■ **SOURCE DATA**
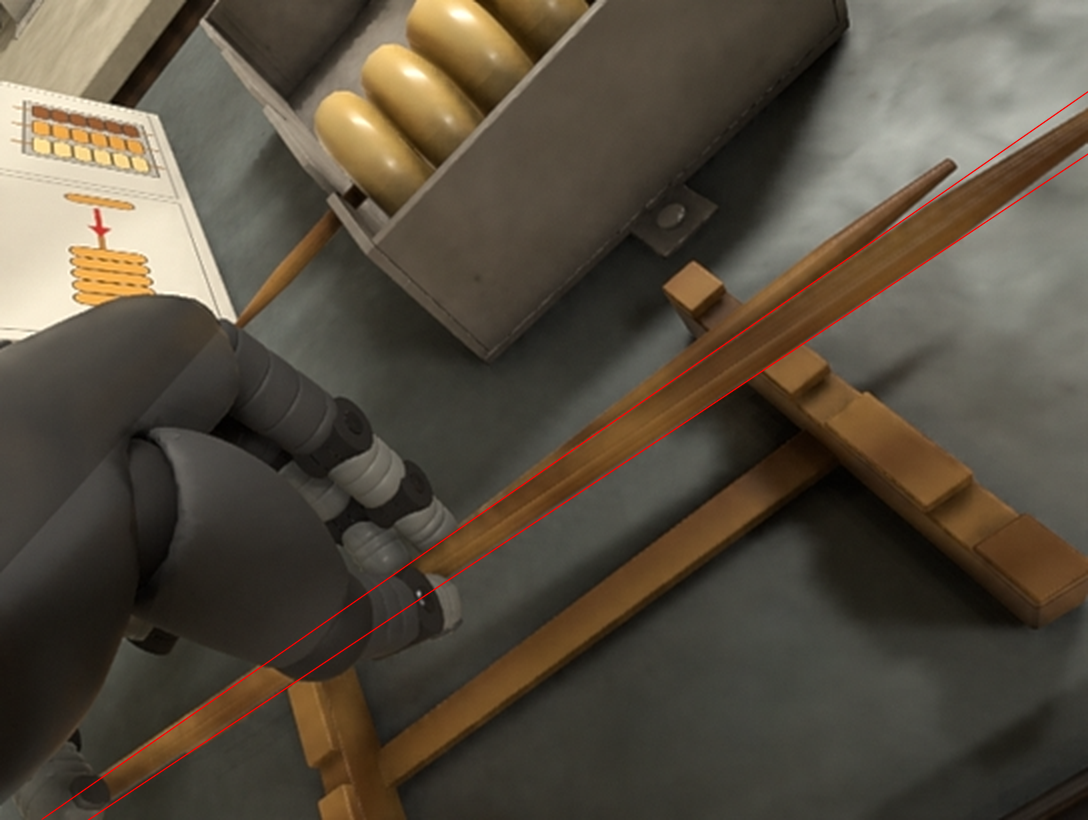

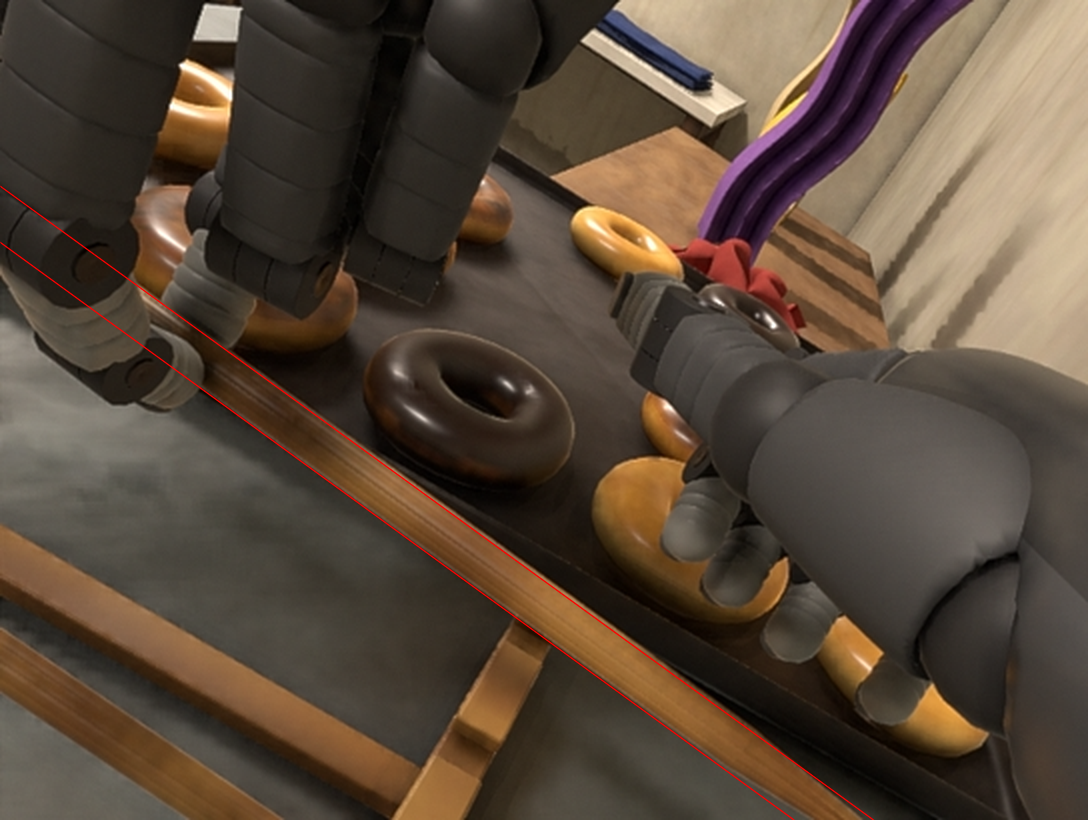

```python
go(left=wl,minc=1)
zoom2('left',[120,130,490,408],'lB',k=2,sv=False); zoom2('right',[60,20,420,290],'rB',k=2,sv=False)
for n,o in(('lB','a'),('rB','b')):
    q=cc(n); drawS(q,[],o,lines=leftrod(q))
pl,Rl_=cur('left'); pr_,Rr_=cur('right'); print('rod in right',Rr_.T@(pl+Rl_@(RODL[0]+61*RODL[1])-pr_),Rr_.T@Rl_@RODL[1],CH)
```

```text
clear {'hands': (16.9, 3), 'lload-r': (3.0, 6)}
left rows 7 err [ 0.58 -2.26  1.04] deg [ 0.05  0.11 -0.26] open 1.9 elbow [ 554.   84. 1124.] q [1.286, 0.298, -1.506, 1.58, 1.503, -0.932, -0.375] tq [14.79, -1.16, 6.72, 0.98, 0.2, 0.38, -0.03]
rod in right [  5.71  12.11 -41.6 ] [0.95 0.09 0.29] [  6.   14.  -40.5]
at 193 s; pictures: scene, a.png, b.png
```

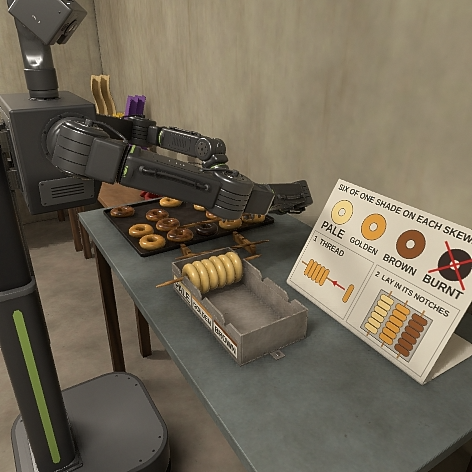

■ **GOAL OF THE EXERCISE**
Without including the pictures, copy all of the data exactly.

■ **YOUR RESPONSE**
```python
go(left=wl,minc=1)
zoom2('left',[120,130,490,408],'lB',k=2,sv=False); zoom2('right',[60,20,420,290],'rB',k=2,sv=False)
for n,o in(('lB','a'),('rB','b')):
    q=cc(n); drawS(q,[],o,lines=leftrod(q))
pl,Rl_=cur('left'); pr_,Rr_=cur('right'); print('rod in right',Rr_.T@(pl+Rl_@(RODL[0]+61*RODL[1])-pr_),Rr_.T@Rl_@RODL[1],CH)
```

```text
clear {'hands': (16.9, 3), 'lload-r': (3.0, 6)}
left rows 7 err [ 0.58 -2.26  1.04] deg [ 0.05  0.11 -0.26] open 1.9 elbow [ 554.   84. 1124.] q [1.286, 0.298, -1.506, 1.58, 1.503, -0.932, -0.375] tq [14.79, -1.16, 6.72, 0.98, 0.2, 0.38, -0.03]
rod in right [  5.71  12.11 -41.6 ] [0.95 0.09 0.29] [  6.   14.  -40.5]
at 193 s; pictures: scene, a.png, b.png
```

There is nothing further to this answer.